Is my body then / But penetrable flesh?

And then no wolf at all lay in front of the hunter but the bloody trunk of a man, headless, footless, dying, dead.

GERMANY in the late sixteenth century was marked by a volatile conflict between witches and werewolves (who inflamed the popular imagination), and the authorities who sought to destroy them.

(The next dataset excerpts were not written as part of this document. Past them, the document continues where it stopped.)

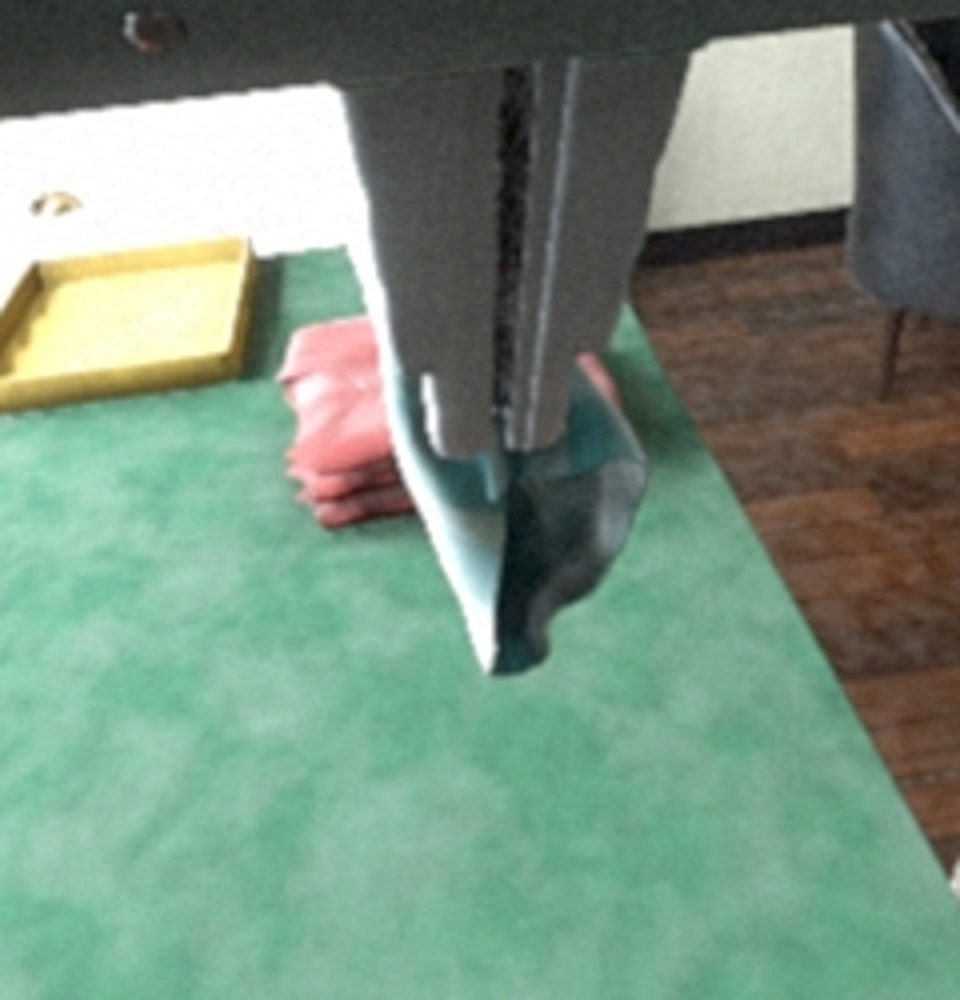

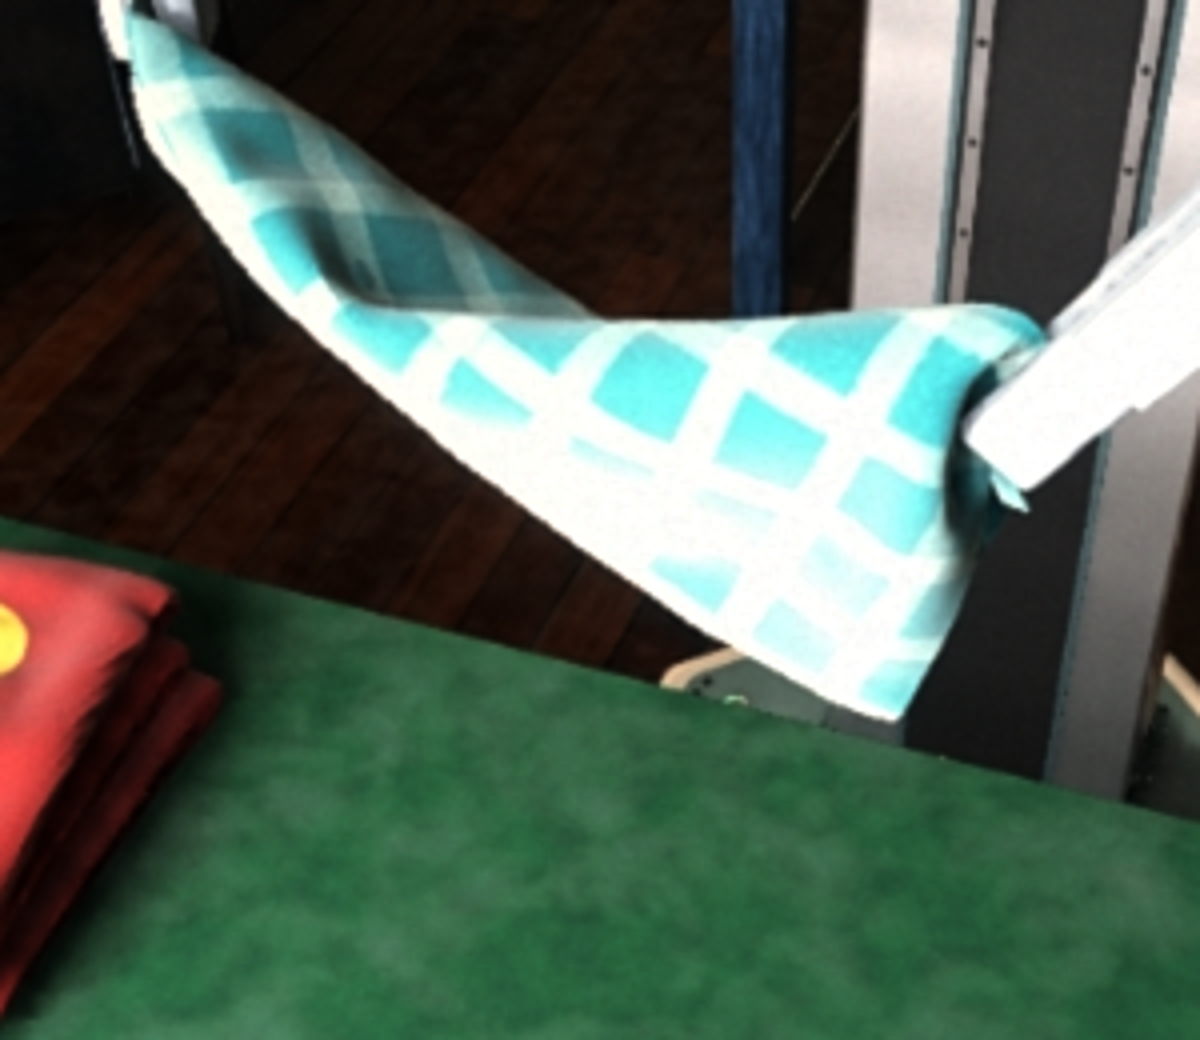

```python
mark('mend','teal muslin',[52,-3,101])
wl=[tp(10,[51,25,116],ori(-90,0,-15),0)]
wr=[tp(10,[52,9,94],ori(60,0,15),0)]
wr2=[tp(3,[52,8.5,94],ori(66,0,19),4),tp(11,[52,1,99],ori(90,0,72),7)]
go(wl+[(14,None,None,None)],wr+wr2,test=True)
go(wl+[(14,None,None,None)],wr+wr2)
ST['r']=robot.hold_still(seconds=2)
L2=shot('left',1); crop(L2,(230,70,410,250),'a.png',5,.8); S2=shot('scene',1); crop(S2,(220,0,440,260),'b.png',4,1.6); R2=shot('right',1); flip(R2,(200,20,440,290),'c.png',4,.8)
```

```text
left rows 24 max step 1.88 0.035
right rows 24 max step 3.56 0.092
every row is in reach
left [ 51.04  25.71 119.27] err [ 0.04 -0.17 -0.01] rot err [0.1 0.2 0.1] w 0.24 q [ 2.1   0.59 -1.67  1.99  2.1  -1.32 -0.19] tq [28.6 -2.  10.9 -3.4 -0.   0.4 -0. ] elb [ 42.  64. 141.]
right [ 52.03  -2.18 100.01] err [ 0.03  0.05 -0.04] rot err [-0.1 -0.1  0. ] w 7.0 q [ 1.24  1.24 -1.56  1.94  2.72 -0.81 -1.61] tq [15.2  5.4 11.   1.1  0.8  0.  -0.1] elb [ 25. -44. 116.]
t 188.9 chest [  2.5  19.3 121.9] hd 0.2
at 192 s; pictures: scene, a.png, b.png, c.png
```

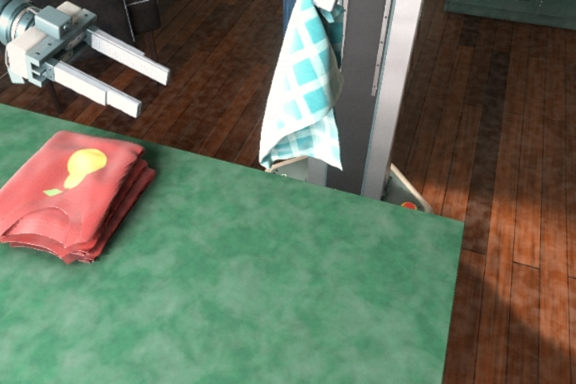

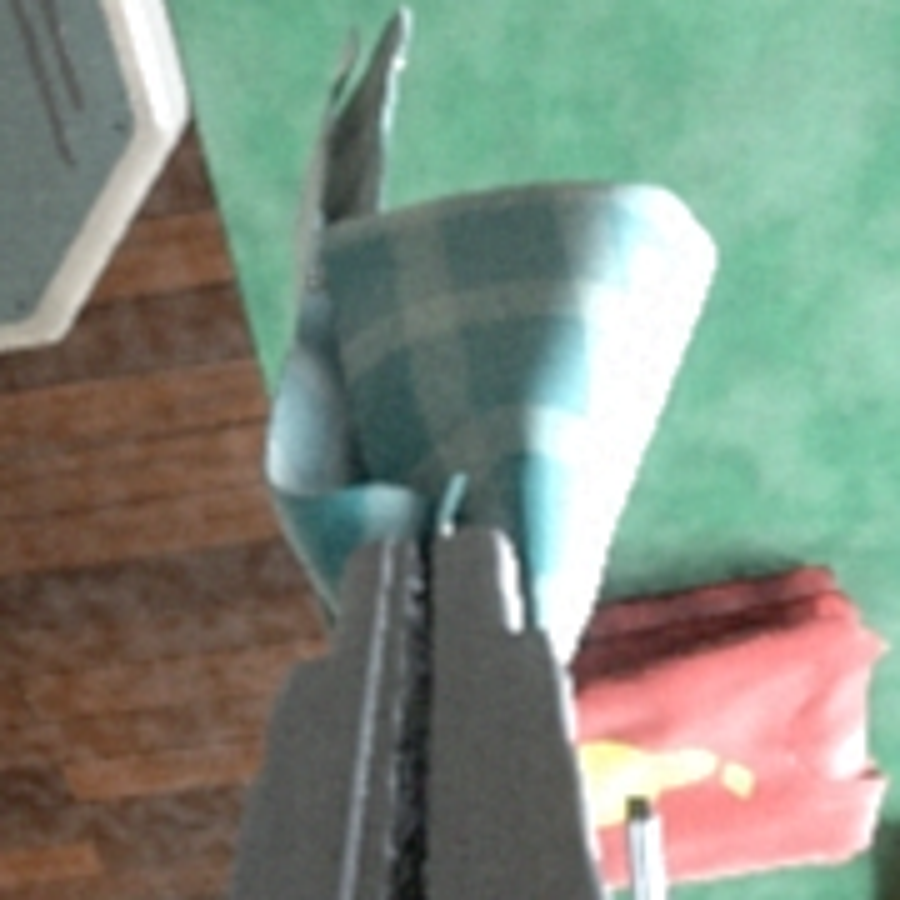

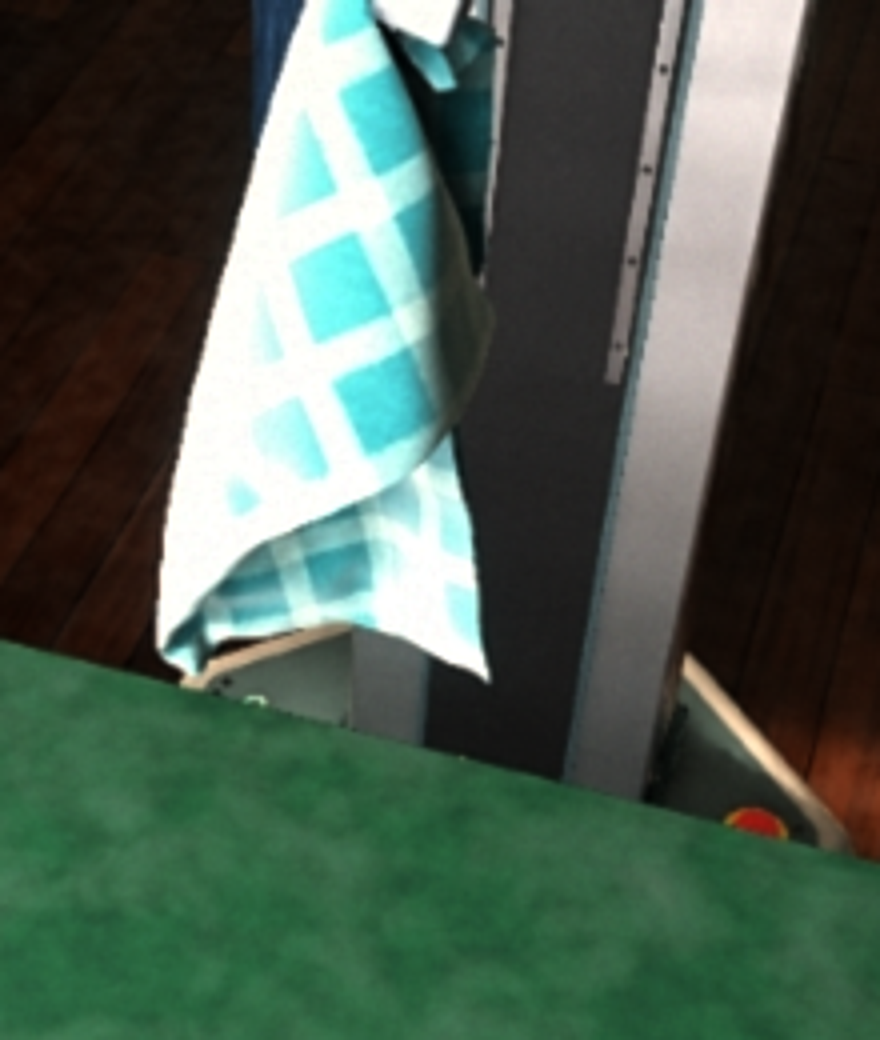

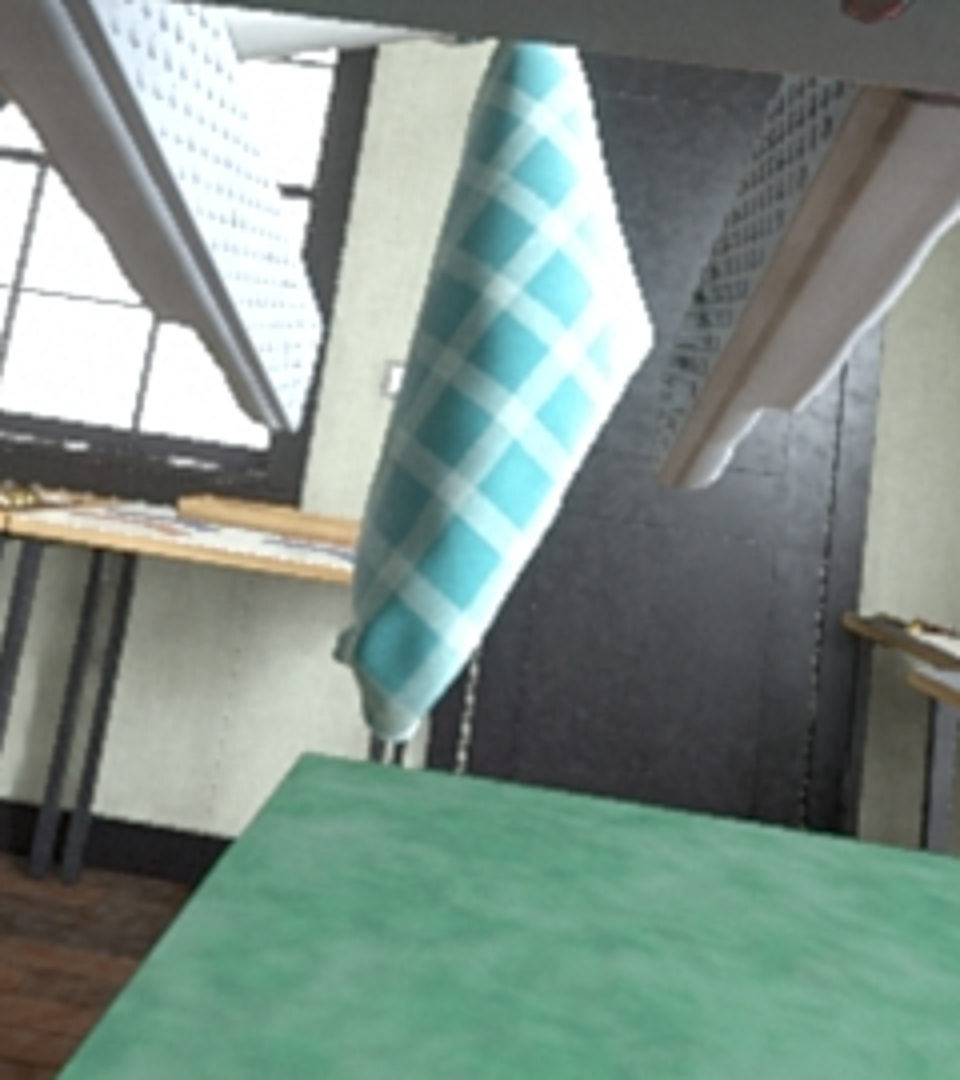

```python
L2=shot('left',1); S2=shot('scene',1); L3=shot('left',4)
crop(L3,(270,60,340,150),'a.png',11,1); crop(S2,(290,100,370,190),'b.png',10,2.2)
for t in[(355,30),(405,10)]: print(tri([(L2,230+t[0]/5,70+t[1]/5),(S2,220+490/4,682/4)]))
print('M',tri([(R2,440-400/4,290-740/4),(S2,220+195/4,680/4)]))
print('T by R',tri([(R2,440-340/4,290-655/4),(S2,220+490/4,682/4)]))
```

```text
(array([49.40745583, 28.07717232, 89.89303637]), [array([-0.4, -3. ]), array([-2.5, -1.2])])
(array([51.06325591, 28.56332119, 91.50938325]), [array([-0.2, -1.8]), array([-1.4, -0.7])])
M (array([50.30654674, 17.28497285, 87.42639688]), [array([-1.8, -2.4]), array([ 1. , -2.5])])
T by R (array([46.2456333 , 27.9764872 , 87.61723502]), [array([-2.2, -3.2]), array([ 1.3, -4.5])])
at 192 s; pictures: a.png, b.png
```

The Continental witch trials, with their reports of shape-shifting, sexual perversion and cannibalism, filled the pages of the popular press, and public executions were staged as both a sop to the public's bloodlust and a powerful deterrent. Read in terms of the sixteenth-century concept of convenientia, or resemblance by contiguity, the tools of the executioner – axes, hatchets, swords, hammers, tongs – used at each stage of the punishment invoke specific aspects of the crimes they punish, thereby mapping the misdeeds onto the body of the criminal.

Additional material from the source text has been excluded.